Caryonosuchus Temporal range: Late Cretaceous, ~72.1–68 Ma PreꞒ Ꞓ O S D C P T J K Pg N ↓

Scientific classification
- Domain: Eukaryota
- Kingdom: Animalia
- Phylum: Chordata
- Class: Reptilia
- Clade: Archosauria
- Clade: Pseudosuchia
- Clade: Crocodylomorpha
- Clade: Crocodyliformes
- Clade: †Notosuchia
- Family: †Sphagesauridae
- Genus: †Caryonosuchus Kellner et al., 2011
- Type species: †Caryonosuchus pricei Kellner et al., 2011

= Caryonosuchus =

Extinct genus of reptiles

Caryonosuchus is an extinct genus of sphagesaurid notosuchian known from the Late Cretaceous of São Paulo State, southeastern Brazil.

==Discovery==
Caryonosuchus is known only from the holotype specimen DGM 1411-R, a nearly complete anterior portion of the skull and lower jaw which housed at the Earth Science Museum of the Departamento Nacional da Produção Mineral. A cast is housed at the Departamento de Geologia, Universidade Federal do Rio de Janeiro. It was found near Presidente Prudente City of southwest São Paulo State. It was collected from the Adamantina Formation of the Bauru Basin, which dates to the Campanian and Maastrichtian stages of the Late Cretaceous. DGM 1411-R was briefly mentioned before the description of Caryonosuchus. For example, Kellner & Campos (1999) tentatively assigned it to Sphagesaurus sp., however newly described cranial sphagesaurid remains may suggest that the type species of the family, Sphagesaurus huenei, is a nomen dubium. Thus, DGM 1411-R is regarded as a new genus and species.

==Description==
Caryonosuchus is characterized by a unique combination of characters, including three autapomorphies (unique characteristics) such as a rostrum with horn-like tubercles on the maxilla and on the premaxilla.

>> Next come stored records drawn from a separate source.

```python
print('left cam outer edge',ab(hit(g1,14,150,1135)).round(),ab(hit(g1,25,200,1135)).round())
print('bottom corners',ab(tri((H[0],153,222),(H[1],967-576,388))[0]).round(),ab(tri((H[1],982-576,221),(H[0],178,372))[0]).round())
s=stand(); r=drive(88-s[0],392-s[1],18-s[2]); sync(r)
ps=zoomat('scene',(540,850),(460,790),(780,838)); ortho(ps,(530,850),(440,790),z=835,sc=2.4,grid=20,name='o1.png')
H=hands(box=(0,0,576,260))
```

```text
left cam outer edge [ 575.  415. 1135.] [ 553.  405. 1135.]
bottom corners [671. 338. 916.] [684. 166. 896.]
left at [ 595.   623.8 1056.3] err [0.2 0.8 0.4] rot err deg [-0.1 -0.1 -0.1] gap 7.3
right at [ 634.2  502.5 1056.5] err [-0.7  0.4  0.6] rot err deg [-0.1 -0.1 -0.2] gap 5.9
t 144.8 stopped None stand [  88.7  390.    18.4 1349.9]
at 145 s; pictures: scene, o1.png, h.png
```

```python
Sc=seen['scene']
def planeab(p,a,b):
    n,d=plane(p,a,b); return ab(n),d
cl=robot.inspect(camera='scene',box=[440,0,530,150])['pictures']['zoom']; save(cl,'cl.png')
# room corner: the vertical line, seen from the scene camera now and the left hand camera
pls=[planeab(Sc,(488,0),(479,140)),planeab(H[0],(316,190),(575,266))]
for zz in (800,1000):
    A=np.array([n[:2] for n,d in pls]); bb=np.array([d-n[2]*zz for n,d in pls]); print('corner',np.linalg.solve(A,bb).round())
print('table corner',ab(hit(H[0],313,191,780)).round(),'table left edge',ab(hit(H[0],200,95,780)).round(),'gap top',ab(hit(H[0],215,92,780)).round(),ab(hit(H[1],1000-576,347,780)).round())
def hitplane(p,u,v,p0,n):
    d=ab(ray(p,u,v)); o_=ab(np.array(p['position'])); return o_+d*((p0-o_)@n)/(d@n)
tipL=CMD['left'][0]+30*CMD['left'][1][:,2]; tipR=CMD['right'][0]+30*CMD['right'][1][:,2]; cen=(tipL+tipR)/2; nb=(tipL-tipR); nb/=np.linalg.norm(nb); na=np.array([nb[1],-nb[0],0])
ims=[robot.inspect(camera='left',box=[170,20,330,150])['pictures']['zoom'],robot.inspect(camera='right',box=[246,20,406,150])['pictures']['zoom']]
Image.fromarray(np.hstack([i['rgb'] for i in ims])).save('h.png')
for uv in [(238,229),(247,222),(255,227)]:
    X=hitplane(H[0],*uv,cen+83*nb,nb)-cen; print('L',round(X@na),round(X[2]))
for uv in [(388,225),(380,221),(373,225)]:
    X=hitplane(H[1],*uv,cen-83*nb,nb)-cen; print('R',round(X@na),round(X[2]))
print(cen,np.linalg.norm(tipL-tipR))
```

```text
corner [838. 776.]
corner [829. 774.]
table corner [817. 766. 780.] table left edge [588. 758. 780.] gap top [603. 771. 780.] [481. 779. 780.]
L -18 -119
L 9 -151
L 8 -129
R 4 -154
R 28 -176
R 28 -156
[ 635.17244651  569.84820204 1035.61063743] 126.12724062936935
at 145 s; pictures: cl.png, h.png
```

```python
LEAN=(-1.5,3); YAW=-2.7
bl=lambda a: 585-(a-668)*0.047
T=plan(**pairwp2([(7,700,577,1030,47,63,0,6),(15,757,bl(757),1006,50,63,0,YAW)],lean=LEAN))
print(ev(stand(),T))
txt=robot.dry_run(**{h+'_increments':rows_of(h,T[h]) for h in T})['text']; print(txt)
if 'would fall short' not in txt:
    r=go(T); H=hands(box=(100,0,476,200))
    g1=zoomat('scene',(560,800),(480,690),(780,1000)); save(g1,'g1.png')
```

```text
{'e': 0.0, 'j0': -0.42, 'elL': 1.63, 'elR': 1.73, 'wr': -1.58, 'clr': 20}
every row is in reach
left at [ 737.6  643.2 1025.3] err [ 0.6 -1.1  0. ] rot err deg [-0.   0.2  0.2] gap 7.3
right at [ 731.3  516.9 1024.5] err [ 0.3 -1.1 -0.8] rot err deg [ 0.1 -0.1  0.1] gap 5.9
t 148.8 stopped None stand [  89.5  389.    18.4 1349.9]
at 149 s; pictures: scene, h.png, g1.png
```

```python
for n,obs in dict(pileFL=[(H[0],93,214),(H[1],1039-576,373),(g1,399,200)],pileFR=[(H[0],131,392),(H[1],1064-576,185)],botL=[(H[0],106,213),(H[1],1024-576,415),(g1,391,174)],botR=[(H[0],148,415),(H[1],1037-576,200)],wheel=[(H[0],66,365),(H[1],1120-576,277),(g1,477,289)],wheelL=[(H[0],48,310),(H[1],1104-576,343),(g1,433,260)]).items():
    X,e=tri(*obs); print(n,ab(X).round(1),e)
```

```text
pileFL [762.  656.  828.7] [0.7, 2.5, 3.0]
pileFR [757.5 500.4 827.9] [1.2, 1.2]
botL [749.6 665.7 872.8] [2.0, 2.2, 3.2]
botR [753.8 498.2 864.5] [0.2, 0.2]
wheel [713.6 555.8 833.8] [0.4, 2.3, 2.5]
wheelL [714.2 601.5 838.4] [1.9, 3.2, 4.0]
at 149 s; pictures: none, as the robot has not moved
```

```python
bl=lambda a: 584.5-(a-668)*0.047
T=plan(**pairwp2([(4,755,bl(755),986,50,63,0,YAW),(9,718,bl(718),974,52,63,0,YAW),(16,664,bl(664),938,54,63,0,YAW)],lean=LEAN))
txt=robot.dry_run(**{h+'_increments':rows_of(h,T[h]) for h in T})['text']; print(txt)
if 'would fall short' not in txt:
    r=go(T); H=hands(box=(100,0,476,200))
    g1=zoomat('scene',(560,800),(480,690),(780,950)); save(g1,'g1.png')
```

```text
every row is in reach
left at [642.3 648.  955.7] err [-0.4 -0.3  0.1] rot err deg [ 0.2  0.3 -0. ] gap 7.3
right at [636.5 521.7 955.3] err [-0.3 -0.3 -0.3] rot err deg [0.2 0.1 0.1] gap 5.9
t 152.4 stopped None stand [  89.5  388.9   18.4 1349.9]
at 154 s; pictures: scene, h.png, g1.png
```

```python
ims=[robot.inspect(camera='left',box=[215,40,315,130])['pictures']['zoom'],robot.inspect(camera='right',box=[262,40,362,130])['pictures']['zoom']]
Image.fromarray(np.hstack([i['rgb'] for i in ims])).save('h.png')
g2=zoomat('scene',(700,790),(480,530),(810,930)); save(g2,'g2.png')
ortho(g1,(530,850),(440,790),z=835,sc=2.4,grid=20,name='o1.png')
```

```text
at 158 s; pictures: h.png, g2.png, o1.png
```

Caryonosuchus also has autapomorphic rough ornamentation with grooves and bony ridges on its rostrum. DGM 1411-R was found to be an advanced sphagesaurid in a phylogenetic analysis published by de Andrade et al. (2011). The following cladogram shows the position of Caryonosuchus among other sphagesaurids sensu this study.

==Etymology==
Caryonosuchus was first named by Alexander W. A. Kellner, Diogenes A. Campos, Douglas Riff and Marco Brandalise de Andrade in 2011 and the type species is Caryonosuchus pricei. The generic name is derived from Greek káryon meaning "kernel" or "protuberance" and souchos meaning "crocodile". The specific name honors Llewellyn Ivor Price, a palaeontologist who described and named the genus Sphagesaurus and described the holotype of Caryonosuchus in an unpublished manuscript.